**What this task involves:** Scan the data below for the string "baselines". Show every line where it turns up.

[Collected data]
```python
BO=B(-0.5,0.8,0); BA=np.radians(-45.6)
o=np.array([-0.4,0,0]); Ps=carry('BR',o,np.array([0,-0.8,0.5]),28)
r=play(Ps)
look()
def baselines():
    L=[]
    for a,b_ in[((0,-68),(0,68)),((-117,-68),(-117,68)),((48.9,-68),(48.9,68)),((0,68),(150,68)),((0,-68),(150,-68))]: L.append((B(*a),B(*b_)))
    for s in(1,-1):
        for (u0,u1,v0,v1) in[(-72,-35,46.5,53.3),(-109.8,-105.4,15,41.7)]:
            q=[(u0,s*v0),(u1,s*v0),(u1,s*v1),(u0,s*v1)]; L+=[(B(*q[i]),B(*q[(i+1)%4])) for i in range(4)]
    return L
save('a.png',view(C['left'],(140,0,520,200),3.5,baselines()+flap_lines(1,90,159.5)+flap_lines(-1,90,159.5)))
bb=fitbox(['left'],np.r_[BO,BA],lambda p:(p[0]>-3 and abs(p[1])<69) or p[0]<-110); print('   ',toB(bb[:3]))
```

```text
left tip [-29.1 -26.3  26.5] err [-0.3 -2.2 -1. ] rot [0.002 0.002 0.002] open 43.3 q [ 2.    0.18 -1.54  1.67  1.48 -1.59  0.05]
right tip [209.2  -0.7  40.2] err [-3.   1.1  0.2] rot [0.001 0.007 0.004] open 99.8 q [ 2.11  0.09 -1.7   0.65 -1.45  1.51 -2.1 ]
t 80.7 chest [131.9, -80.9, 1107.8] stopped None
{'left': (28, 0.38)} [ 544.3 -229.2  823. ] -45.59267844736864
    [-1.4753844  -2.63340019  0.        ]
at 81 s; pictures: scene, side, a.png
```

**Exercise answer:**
def baselines():
save('a.png',view(C['left'],(140,0,520,200),3.5,baselines()+flap_lines(1,90,159.5)+flap_lines(-1,90,159.5)))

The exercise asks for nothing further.